According to a recent article titled “Smaller Banks are Falling Fast” by Apartment Finance Today it has been found that larger banks have been bolstered by federal bailout funds and equity raising efforts. However smaller banks are struggling with their balance sheets which have been affected by bad commercial real estate loans.

The FDIC has noted that “de Novo” banks (banks which have started greenfield operations within the past seven years) formed a disproportionately high amount of these failures. Of all the 98 bank failures so far in 2009 De Novo banks formed 21. The difficulty facing small banks seems to have worsened as those banks represented only 10% of the total bank failures between 2000 and 2007.
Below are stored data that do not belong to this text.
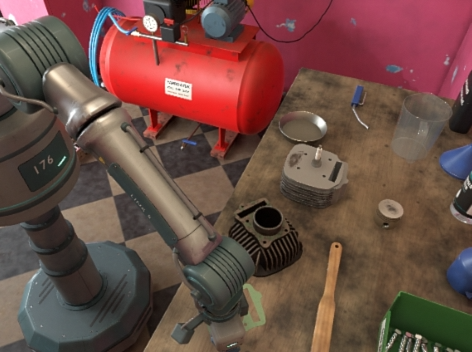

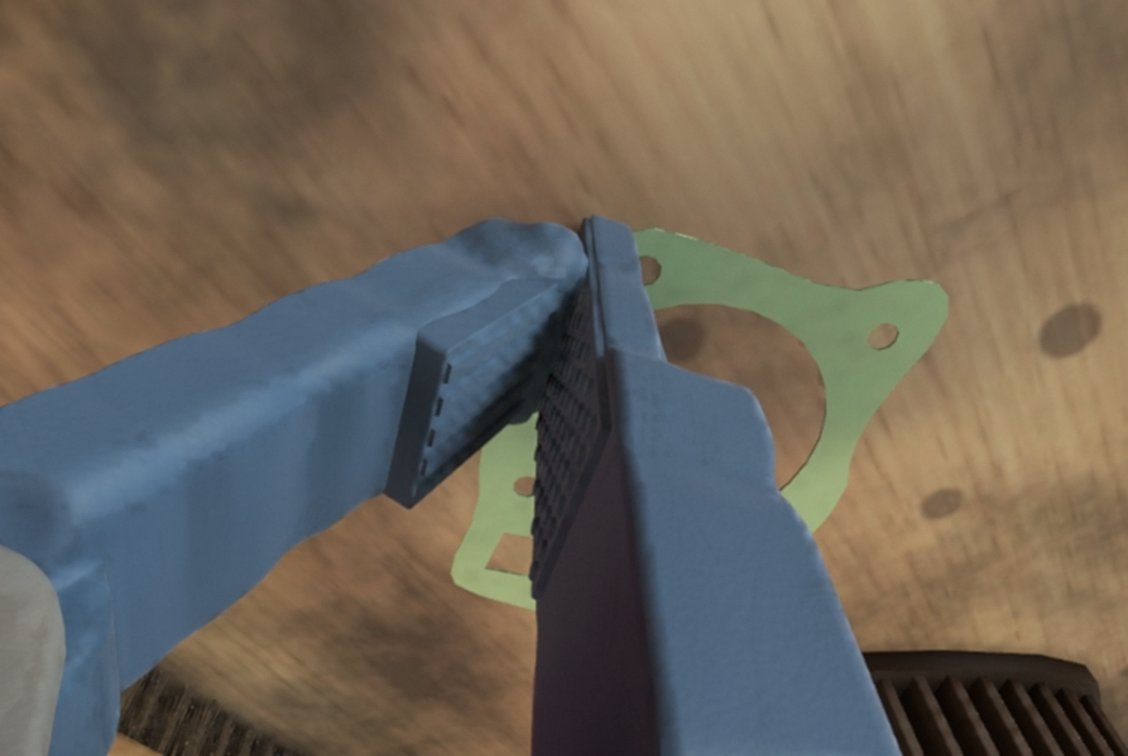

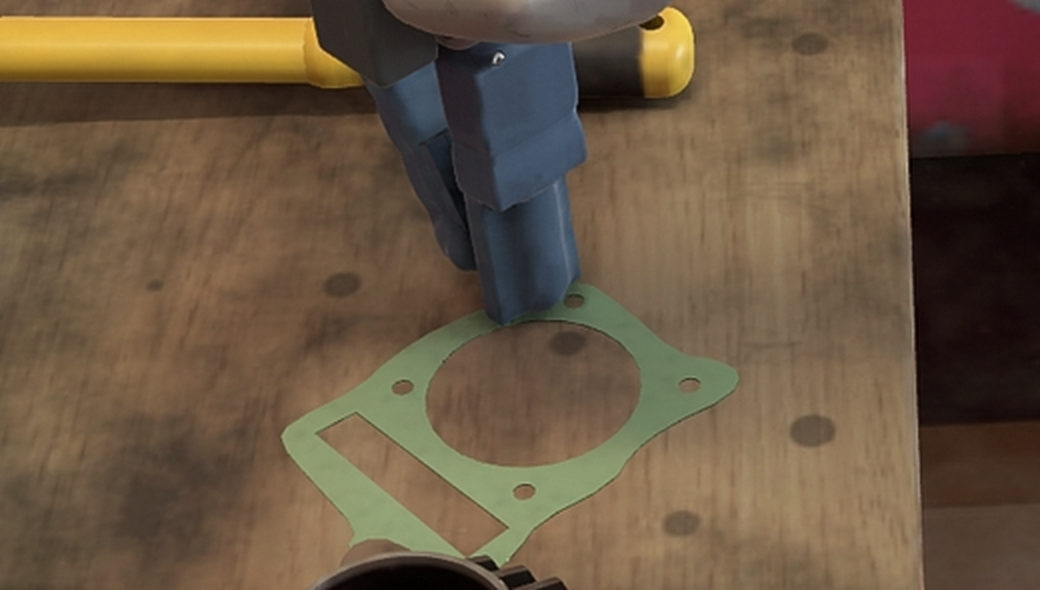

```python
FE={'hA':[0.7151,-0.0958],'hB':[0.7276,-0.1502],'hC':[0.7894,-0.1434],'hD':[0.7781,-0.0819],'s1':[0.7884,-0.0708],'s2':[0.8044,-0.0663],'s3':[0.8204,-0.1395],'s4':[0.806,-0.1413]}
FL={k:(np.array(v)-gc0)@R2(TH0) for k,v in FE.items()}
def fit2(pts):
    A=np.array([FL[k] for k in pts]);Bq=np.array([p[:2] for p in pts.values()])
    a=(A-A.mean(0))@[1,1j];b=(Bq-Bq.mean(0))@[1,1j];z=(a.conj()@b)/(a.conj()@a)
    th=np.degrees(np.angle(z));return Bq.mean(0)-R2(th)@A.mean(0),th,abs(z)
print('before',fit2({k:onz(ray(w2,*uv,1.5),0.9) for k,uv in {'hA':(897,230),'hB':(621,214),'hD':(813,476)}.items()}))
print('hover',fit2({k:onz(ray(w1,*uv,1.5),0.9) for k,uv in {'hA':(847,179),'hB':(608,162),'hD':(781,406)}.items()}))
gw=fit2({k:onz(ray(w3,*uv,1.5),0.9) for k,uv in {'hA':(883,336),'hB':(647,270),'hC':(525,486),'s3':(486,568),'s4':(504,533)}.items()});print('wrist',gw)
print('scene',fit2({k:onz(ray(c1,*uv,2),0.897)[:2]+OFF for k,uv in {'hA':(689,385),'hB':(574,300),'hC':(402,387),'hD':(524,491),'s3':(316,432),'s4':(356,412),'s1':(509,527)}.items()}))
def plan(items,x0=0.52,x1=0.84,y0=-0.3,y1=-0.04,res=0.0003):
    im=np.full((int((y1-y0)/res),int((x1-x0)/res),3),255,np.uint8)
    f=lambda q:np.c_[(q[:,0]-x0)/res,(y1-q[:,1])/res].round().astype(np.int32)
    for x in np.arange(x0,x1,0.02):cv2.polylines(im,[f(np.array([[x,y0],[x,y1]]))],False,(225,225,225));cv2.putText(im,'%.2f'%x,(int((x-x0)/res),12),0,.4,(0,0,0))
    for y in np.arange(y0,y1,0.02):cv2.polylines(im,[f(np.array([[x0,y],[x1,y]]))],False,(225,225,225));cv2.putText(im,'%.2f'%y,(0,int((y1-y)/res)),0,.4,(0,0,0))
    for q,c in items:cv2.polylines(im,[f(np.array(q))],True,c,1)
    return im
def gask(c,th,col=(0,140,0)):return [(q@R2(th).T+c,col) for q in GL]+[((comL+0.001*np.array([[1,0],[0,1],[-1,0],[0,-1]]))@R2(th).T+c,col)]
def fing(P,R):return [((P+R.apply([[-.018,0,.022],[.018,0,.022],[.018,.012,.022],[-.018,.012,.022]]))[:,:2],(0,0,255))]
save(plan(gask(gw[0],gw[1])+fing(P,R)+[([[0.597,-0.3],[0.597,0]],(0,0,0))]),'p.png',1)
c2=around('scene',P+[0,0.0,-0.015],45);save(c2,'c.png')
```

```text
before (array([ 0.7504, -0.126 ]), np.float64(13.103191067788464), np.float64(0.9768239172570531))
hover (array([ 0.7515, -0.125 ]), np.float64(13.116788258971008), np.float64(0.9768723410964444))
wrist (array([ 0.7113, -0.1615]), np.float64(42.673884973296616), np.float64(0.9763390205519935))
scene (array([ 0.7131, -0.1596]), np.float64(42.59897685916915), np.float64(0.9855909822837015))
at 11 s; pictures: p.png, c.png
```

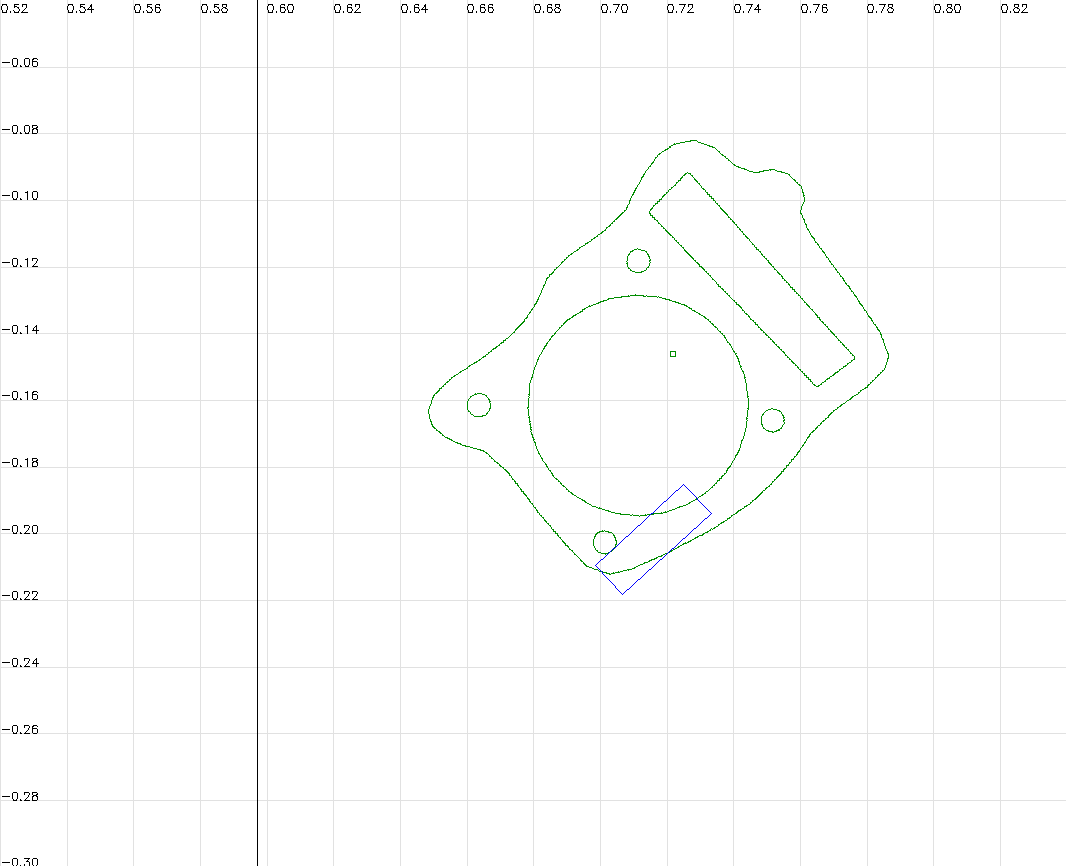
I say that one can draw a similar conclusion for real estate investors by finding that most of the people who have started investing in real estate in the past 7 years are more likely to have failed than those who have been investing for much longer. However this should not discourage such investors but let them take it as a stride in their step as they have now a much better understanding of the challenges of dealing in real estate. Therefore my suggestion to such investors would be for them not to quit their investments in real estate as that is the only decision that would ensure failure, but to consolidate their positions, review their learning and proceed more wisely and their chances for success in the future would then be much brighter.
In late August 2009 new rules for young banks subjected them to higher capital requirements and more frequent exams during the first 7 years which is up from the previous 3 year subjection. Meanwhile the Obama administration has developed an initiative to dole out TARP funds to smaller and community banks to help them stave off further bank failure.
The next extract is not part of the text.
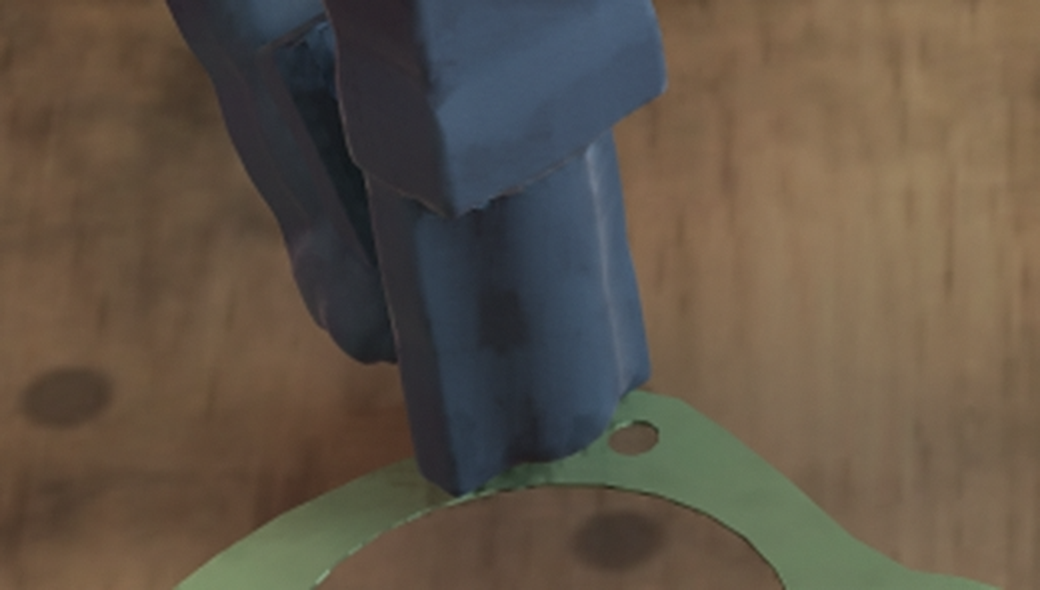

I believe this is a good initiative for developing local real estate as it is the smaller banks that keep the market competitive and also help with local lending as many times it is the local banks that help the smaller operators.

The FDIC says that in late August 2009 the watch list of troubled de Novo banks formed 416 which is up 25% from 305 just a quarter ago. Therefore 111 lenders were added to the list in a matter of months thereby forming a 15 year high.

The article had been published by Senior Editor Jerry Ascierto.